L’irrinunciabile libertà ha tuttavia un prezzo che disturba la serenità dei liberi professionisti. Si tratta di alcune preoccupazioni che, insieme alla pressione fiscale, coinvolgono tutte le fasce di età, i generi e i codici ATECO: riuscire a guadagnare abbastanza (24%); mancanza di tutele (15%); reperire nuovi clienti (14%); eccesso di lavoro finendo per trascurare il resto (9%); accesso al credito (7%). Al Centro e Sud Italia c’è maggiore preoccupazione per tasse, contributi e burocrazia, mentre al Nord, complice un costo della vita mediamente più alto, si teme di non guadagnare abbastanza. Quanto agli aspetti prettamente burocratici, i principali fattori di preoccupazione emersi sono: il rischio di commettere errori e di incappare nelle conseguenti sanzioni (40%), la quantità di tasse e contributi (37%), rimanere aggiornati sulle leggi (9%), stare dietro alle scadenze (7%).
Analizzando le differenze in base al genere, emerge che, sul piano motivazionale, le donne prediligono libertà e creatività, mentre gli uomini preferiscono essere i protagonisti della propria realizzazione.
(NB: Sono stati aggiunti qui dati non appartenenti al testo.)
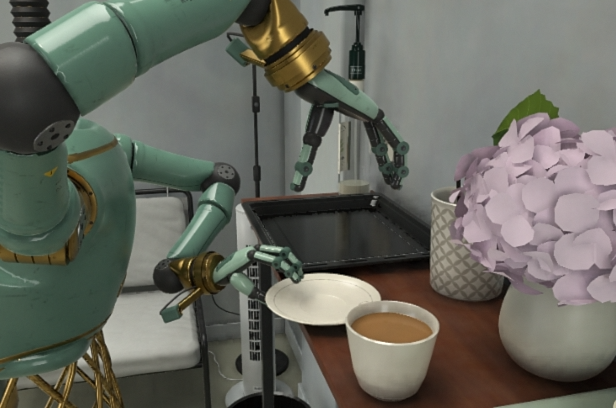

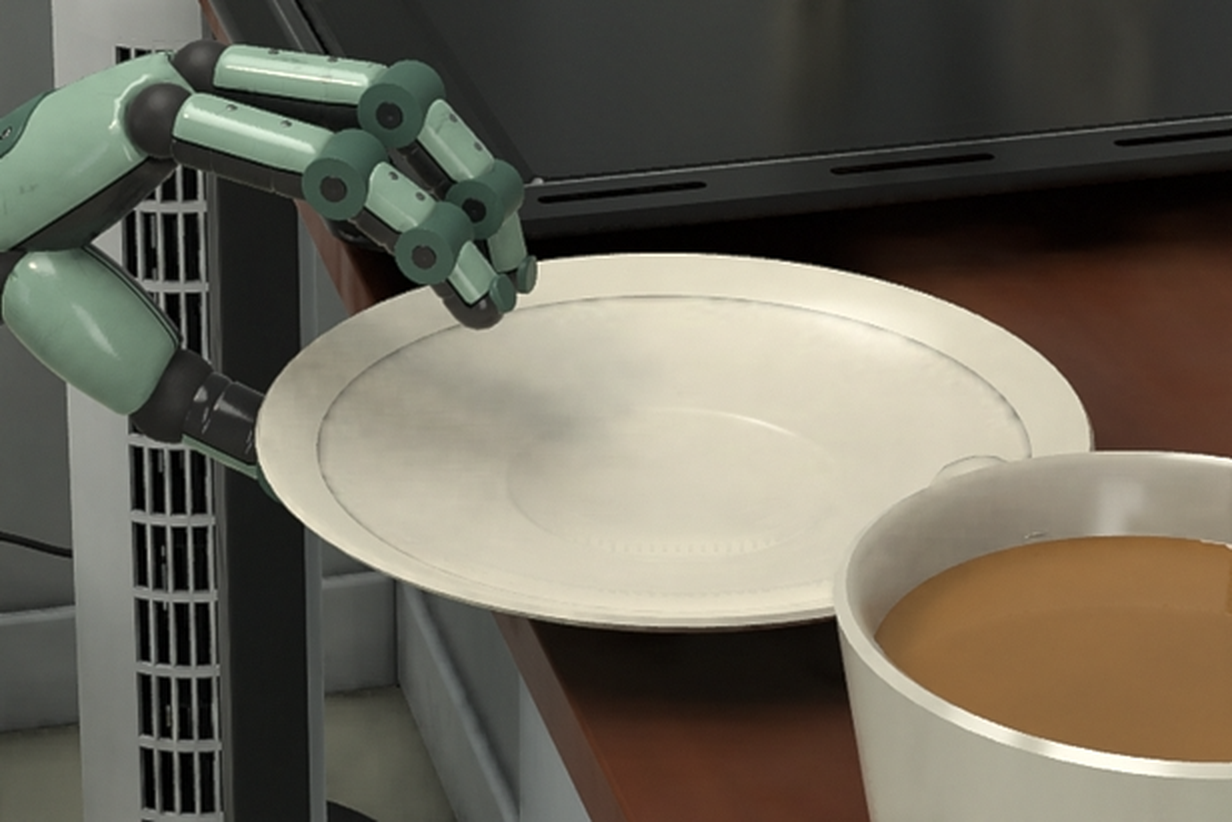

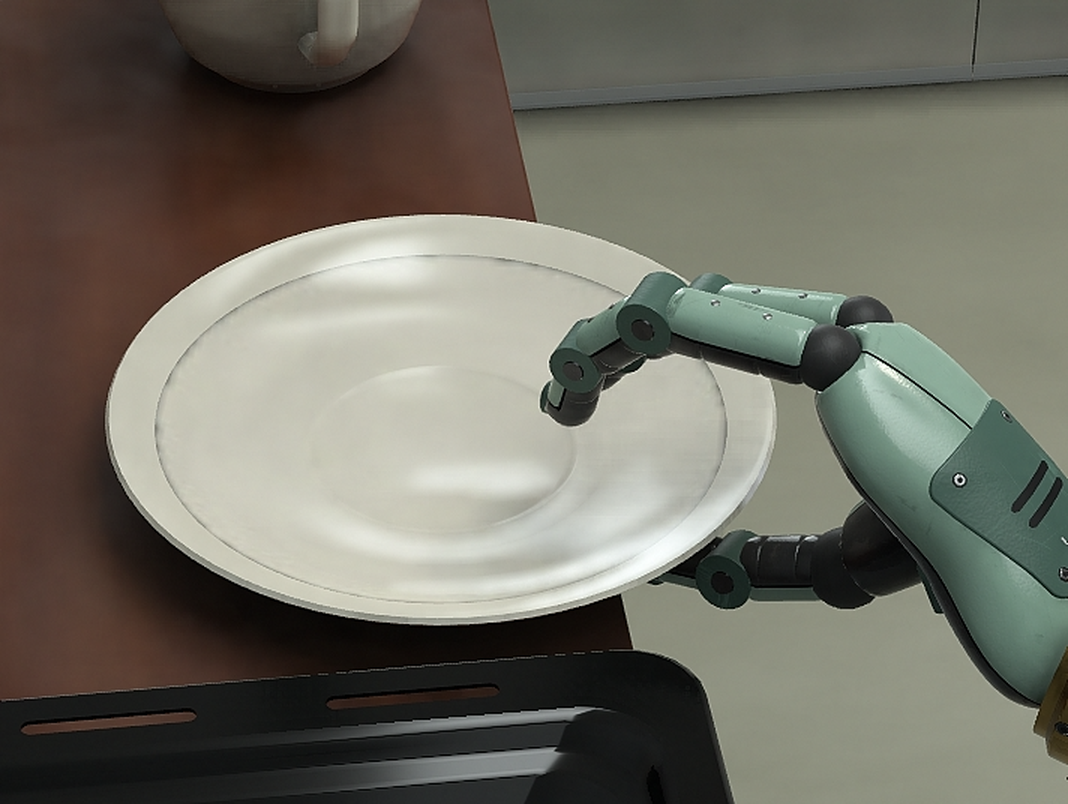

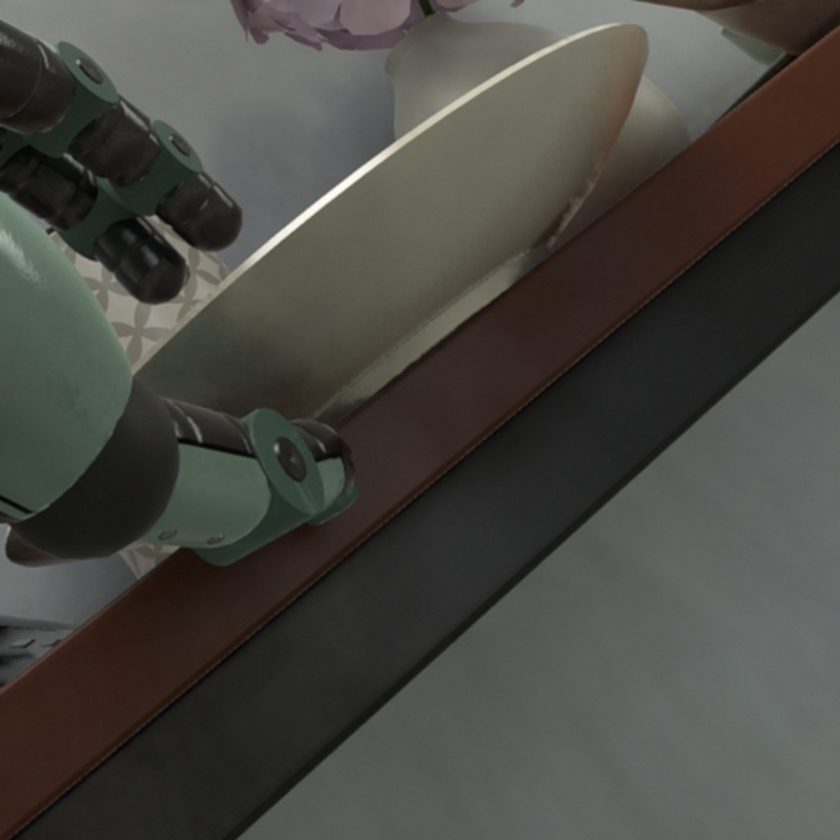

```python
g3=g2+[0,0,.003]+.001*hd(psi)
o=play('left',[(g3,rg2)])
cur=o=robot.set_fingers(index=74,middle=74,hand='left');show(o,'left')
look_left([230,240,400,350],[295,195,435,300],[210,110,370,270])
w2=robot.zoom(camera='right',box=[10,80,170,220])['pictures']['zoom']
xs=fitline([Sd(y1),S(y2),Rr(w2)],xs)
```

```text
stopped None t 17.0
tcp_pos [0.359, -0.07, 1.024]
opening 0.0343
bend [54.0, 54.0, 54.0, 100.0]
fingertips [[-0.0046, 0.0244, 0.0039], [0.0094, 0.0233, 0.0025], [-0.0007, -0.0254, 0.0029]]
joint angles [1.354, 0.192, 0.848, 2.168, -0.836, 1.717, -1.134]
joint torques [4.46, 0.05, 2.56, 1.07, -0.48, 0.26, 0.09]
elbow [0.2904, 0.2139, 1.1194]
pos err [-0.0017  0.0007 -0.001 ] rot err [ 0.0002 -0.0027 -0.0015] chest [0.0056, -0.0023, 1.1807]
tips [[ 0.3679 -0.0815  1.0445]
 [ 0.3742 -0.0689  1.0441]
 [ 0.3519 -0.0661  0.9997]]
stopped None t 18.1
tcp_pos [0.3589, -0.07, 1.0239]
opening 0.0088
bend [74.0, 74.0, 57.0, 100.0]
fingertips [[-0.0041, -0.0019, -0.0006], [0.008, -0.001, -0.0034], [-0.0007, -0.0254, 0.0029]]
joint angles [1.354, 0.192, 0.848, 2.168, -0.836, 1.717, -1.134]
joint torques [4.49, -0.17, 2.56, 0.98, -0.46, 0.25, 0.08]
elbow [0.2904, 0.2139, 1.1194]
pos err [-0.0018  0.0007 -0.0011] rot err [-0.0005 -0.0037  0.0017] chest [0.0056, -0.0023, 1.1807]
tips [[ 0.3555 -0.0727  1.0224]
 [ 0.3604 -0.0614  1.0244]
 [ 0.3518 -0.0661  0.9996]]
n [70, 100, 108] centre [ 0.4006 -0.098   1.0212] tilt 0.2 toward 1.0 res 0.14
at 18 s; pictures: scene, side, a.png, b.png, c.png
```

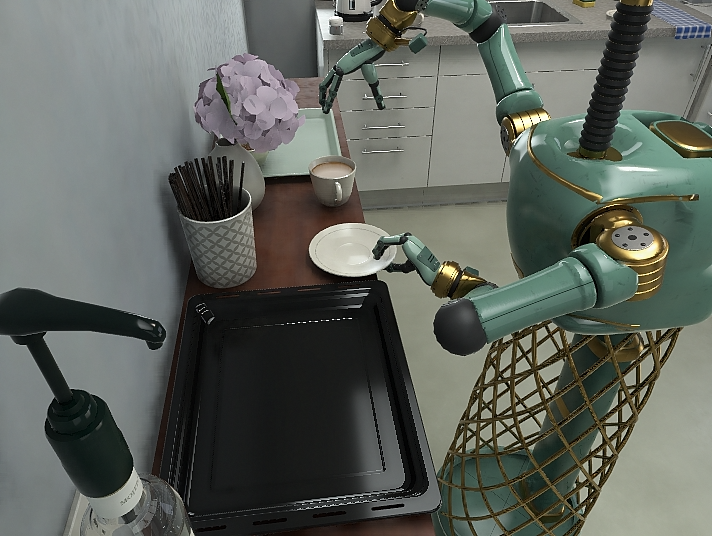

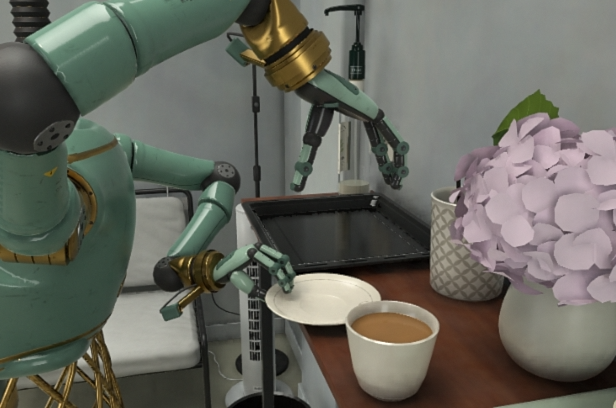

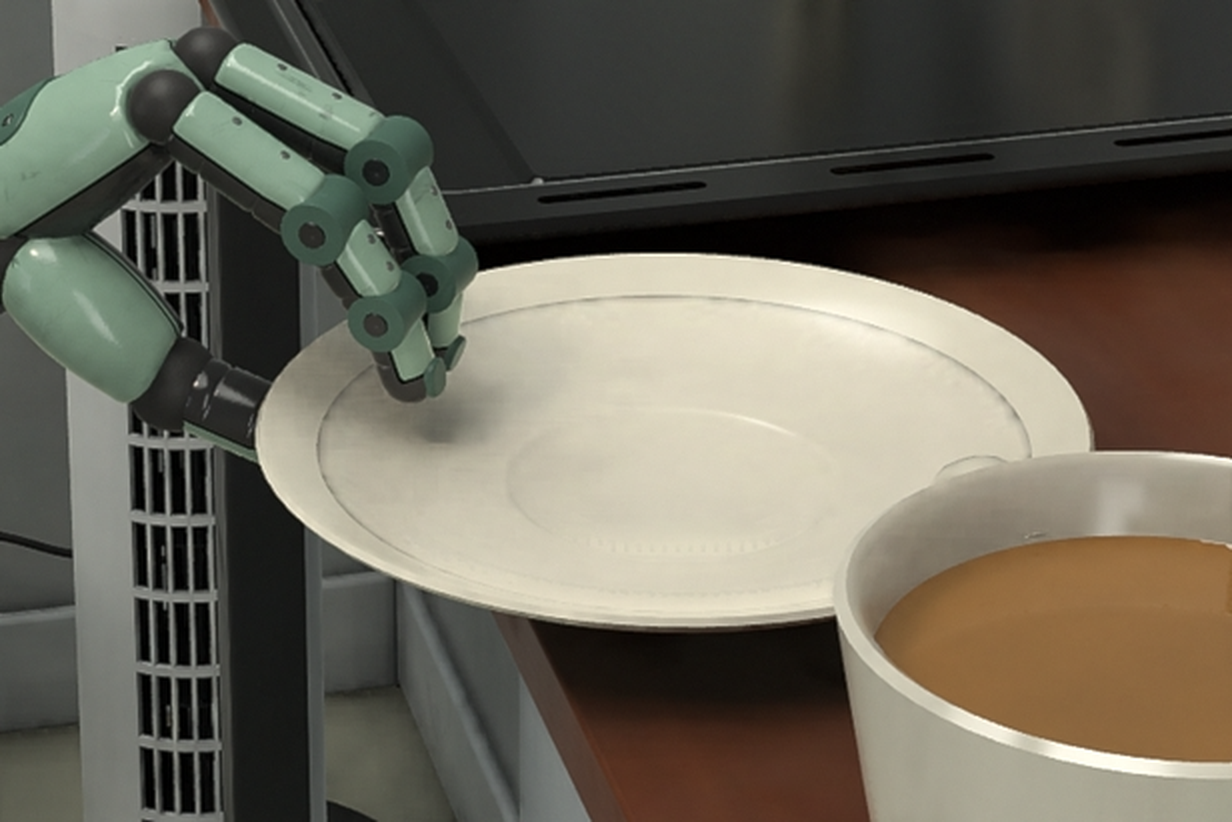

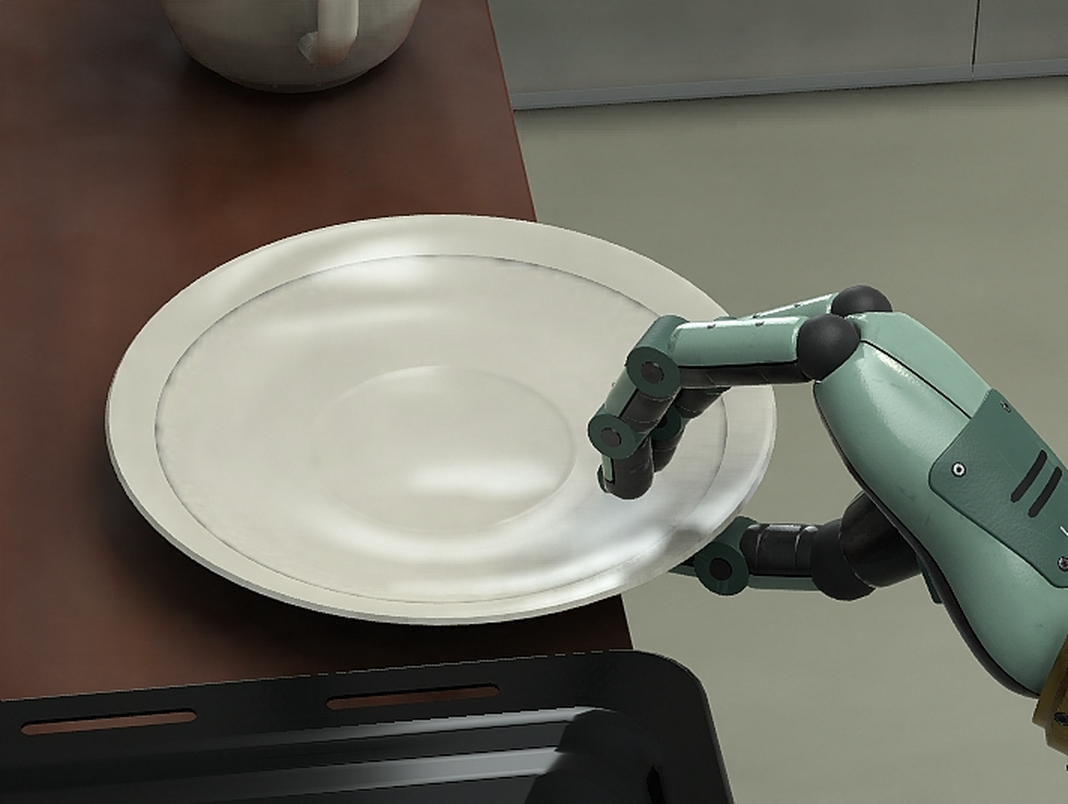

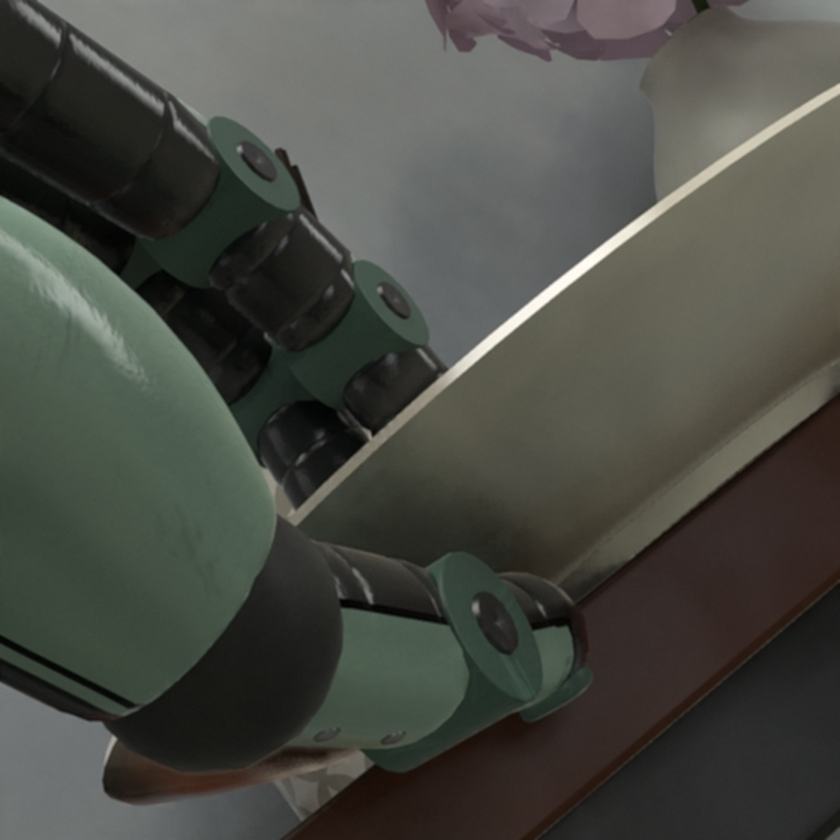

Quanto invece agli aspetti che potrebbero migliorare la serenità e lo stile di vita, i liberi professionisti vorrebbero più semplificazione fiscale, le libere professioniste maggiori tutele per malattia o maternità. Gli uomini, inoltre, aprono la partita Iva motivati dal desiderio di guadagnare di più e perché poco inclini al lavoro da dipendente, mentre le donne perché parte di un albo professionale. Tra le preoccupazioni principali delle libere professioniste spicca il timore di non incassare a sufficienza per una su quattro. Dalla Gen Z ai Baby Boomer. Ambizioni, sfide e soddisfazioni Considerando invece l’età degli intervistati, per gli under 26 della Gen Z scelgono di aprire partita iva perché desiderano maggiore libertà ed è più accentuata l’idea di non riconoscersi nel lavoro dipendente. A preoccupare di più sono l’accesso al credito, gli errori e le sanzioni. I Millennial, di età compresa tra i 27 e i 41, sono spinti e motivati più degli altri dal bisogno di libertà, ma soffrono il rischio di commettere errori e la mancanza di tutele e supporti per la genitorialità. La Generazione X e i baby boomer, con più di 42 anni, diventano liberi professionisti soprattutto perché parte di un albo professionale oppure non per propria scelta. Temono di non trovare nuovi clienti e hanno difficoltà a stare dietro ai cambiamenti delle leggi in materia fiscale. Nel 42,4% dei casi, si dichiarano interessati a maggiori tutele per malattia. “Questi dati mostrano come i lavoratori in partita iva, soprattutto i giovani, scelgano un modello di lavoro che riflette i loro valori e il desiderio di indipendenza. Vediamo svilupparsi sempre di più un approccio flessibile e autentico, che permette di costruire uno stile di vita più soddisfacente e in sintonia con le proprie aspirazioni” conclude Mattiazzi.